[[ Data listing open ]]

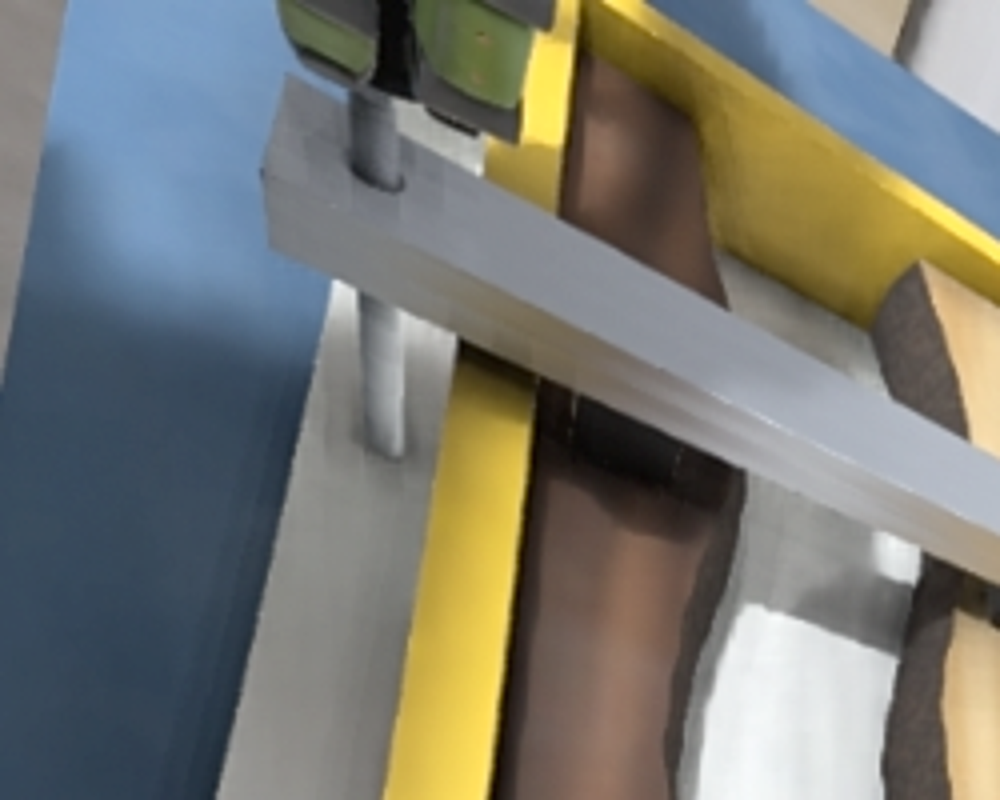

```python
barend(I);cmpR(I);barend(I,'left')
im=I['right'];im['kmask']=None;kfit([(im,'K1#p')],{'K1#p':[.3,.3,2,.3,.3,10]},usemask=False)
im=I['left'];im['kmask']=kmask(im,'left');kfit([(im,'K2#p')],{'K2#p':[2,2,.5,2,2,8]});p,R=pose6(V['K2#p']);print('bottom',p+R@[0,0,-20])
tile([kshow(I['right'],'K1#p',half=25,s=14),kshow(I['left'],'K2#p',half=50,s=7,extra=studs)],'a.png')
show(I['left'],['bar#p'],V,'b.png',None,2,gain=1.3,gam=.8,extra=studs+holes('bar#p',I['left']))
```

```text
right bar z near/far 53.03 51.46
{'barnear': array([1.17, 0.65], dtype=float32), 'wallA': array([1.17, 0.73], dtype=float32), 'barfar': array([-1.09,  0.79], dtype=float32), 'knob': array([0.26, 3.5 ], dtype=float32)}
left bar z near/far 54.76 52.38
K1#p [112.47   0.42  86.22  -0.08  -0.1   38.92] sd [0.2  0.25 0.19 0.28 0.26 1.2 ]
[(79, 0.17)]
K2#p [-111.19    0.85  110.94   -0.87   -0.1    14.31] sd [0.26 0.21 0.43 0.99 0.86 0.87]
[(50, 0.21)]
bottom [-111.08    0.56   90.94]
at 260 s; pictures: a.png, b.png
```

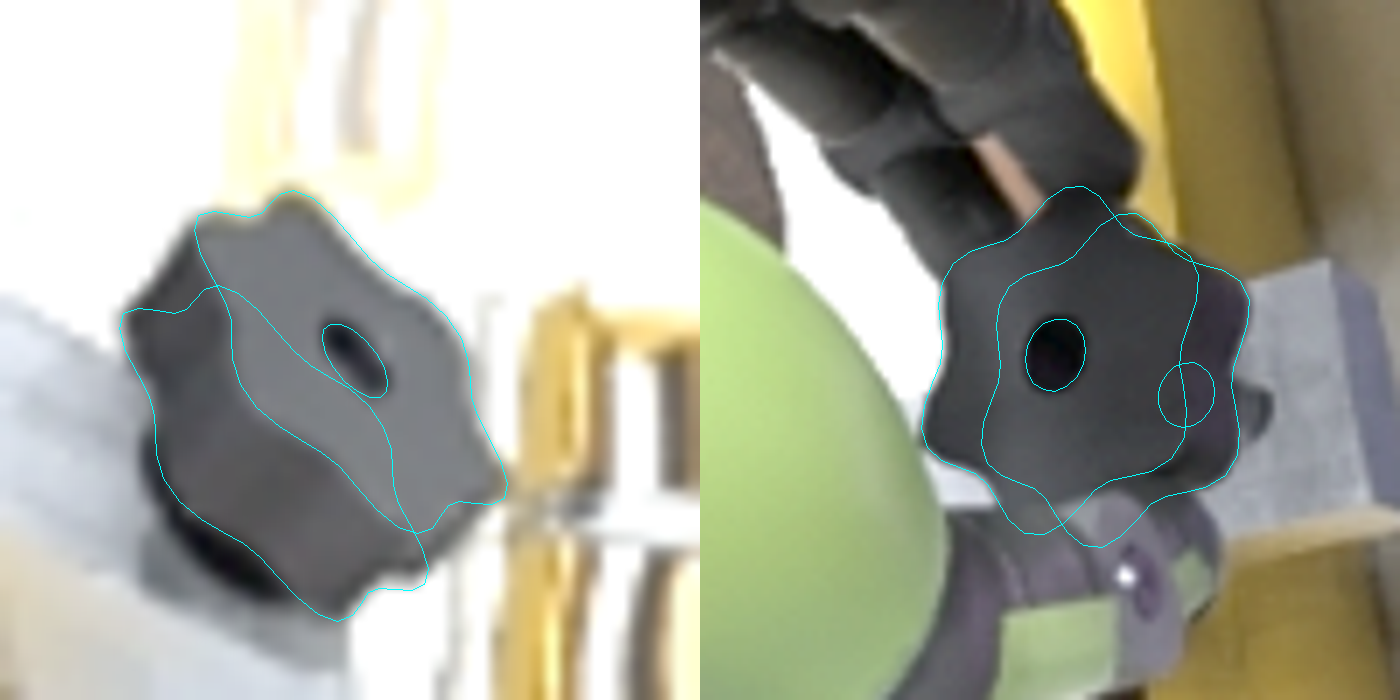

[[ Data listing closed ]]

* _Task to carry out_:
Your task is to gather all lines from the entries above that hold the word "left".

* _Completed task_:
barend(I);cmpR(I);barend(I,'left')
im=I['left'];im['kmask']=kmask(im,'left');kfit([(im,'K2#p')],{'K2#p':[2,2,.5,2,2,8]});p,R=pose6(V['K2#p']);print('bottom',p+R@[0,0,-20])
tile([kshow(I['right'],'K1#p',half=25,s=14),kshow(I['left'],'K2#p',half=50,s=7,extra=studs)],'a.png')
show(I['left'],['bar#p'],V,'b.png',None,2,gain=1.3,gam=.8,extra=studs+holes('bar#p',I['left']))
left bar z near/far 54.76 52.38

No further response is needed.